Desde pequena, a menina de nome extenso e pernas compridas vai a passeatas, palestras e eventos contra o racismo. Criada em uma família formada por mulheres negras e militantes, ela aprendeu a ter orgulho da cabeleira “que não é dura, é crespa”. Prestes a completar 12 anos, Soffia Gomes da Rocha Gregório Corrêa, a MC Soffia, declama sobre a beleza da negritude, as brincadeiras da infância, e, sobretudo, se aceitar do jeito que se é.

Ao UOL, na casa da avó materna no centro de São Paulo, no começo de fevereiro, a revelação do hip hop paulistano afirma que sofre e fica indignada quando lê sobre casos de pessoas famosas agredidas por comentários racistas na internet, a exemplo da jornalista Maria Júlia Coutinho e da atriz Taís Araújo. Porém ela lembra que o racismo é uma presença persistente no cotidiano das pessoas comuns:

“Tem criança negra que sofre racismo todo dia na escola, e isso a televisão não mostra. Tem criança que fica com trauma, trancada em casa, não quer sair na rua”, afirma.

As situações vividas por ela mesma é um norte para MC Soffia, ao escrever as letras de suas músicas, em parceria com a mãe, a produtora de eventos Kamilah Pimentel, 29, e a avó, a pedagoga e bonequeira, Lúcia da Rocha, 54. A consciência racial da garota é resultado da educação proporcionada pelas duas mulheres.

Quando eu era menor já falaram do meu cabelo, já falaram da minha cor. Eu não gosto de ficar lembrando. Eu sempre digo que meu cabelo não é duro, e sim o preconceito das pessoas.”

MC Soffia diz cantar para que as crianças negras não se tranquem mais em casa. E conta a história de uma nova amiga, que conheceu após uma de suas apresentações. A menina foi alvo de brincadeiras racistas dos colegas e depois obrigada pela professora a pedir desculpas aos agressores porque quis denunciá-los. “A gente nem sabia o que conversar, mas ela ficou muito feliz quando ouviu minhas músicas”.

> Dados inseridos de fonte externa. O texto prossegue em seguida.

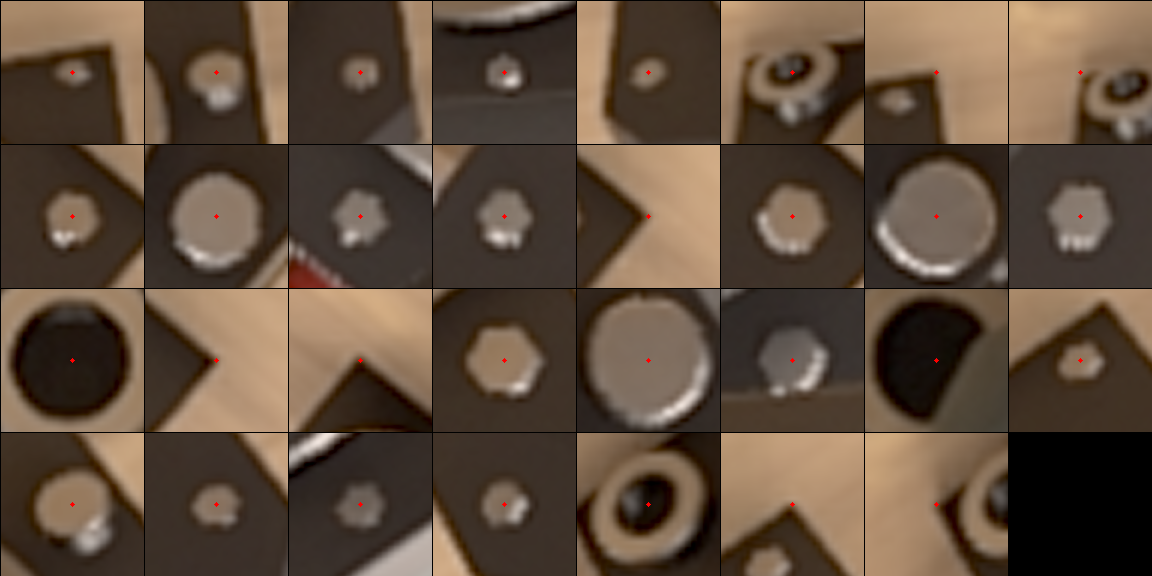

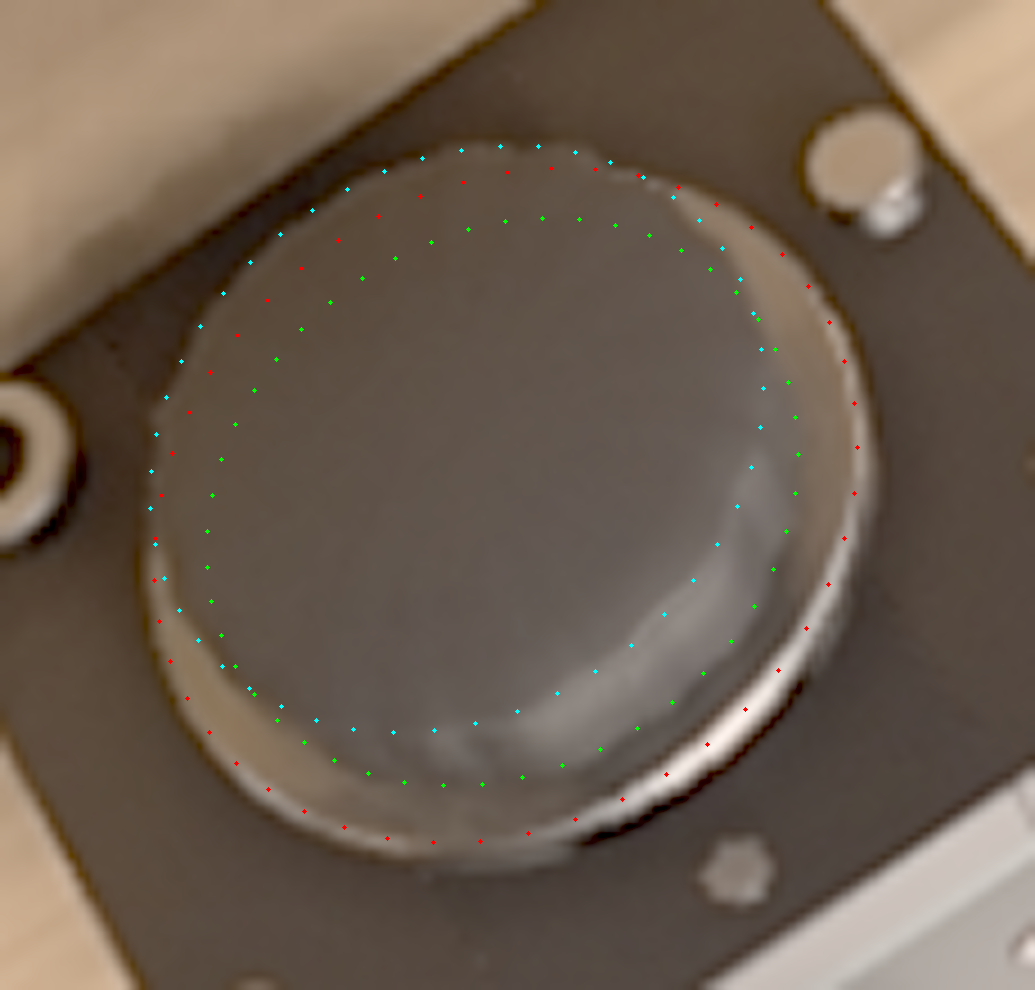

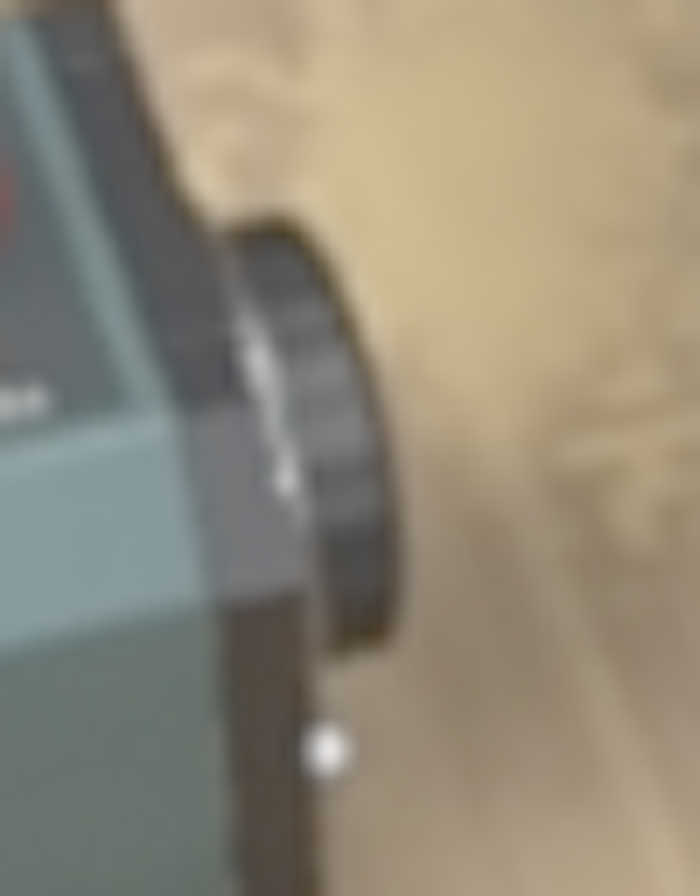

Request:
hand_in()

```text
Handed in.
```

“A primeira coisa que falam para uma criança negra é sobre o cabelo dela. Existe uma pressão muito grande na sociedade que valoriza apenas uma estética, a do cabelo liso, e isso se mexe muito com psicológico das crianças e, principalmente, das mulheres”, afirma Kamilah, que foi mãe aos 18. Dois anos depois, ela mesma deixou de alisar o cabelo para servir de referência à filha. “Os pais precisam criar filhos fortes para que saibam enfrentar o preconceito. Não adianta esconder a realidade”.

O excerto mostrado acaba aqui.